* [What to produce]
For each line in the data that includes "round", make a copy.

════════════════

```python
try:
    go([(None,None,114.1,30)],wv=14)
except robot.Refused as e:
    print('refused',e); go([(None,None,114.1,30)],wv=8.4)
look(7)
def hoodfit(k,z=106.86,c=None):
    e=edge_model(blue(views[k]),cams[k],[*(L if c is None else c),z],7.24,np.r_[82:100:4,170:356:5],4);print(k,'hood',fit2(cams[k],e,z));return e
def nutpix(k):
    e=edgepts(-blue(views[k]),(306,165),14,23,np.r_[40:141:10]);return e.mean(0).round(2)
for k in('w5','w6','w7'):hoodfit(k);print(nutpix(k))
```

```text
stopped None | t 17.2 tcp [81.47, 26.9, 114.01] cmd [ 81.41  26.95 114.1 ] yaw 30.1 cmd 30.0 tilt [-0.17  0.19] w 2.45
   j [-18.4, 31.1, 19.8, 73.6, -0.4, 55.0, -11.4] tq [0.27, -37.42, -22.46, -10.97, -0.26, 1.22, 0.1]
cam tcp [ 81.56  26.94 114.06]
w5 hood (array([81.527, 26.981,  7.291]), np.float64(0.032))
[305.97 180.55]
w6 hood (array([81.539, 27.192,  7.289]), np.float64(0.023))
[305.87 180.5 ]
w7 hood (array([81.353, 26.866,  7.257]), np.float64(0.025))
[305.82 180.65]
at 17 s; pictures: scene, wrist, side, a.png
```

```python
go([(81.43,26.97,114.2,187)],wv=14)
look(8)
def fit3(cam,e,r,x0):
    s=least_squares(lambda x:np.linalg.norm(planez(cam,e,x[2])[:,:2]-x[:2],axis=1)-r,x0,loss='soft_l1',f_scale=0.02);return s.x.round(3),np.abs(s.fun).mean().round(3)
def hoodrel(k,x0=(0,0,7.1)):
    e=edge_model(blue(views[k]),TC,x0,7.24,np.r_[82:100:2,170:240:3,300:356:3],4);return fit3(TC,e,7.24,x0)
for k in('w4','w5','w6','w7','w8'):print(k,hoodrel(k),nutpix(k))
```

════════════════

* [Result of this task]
    e=edgepts(-blue(views[k]),(306,165),14,23,np.r_[40:141:10]);return e.mean(0).round(2)
    s=least_squares(lambda x:np.linalg.norm(planez(cam,e,x[2])[:,:2]-x[:2],axis=1)-r,x0,loss='soft_l1',f_scale=0.02);return s.x.round(3),np.abs(s.fun).mean().round(3)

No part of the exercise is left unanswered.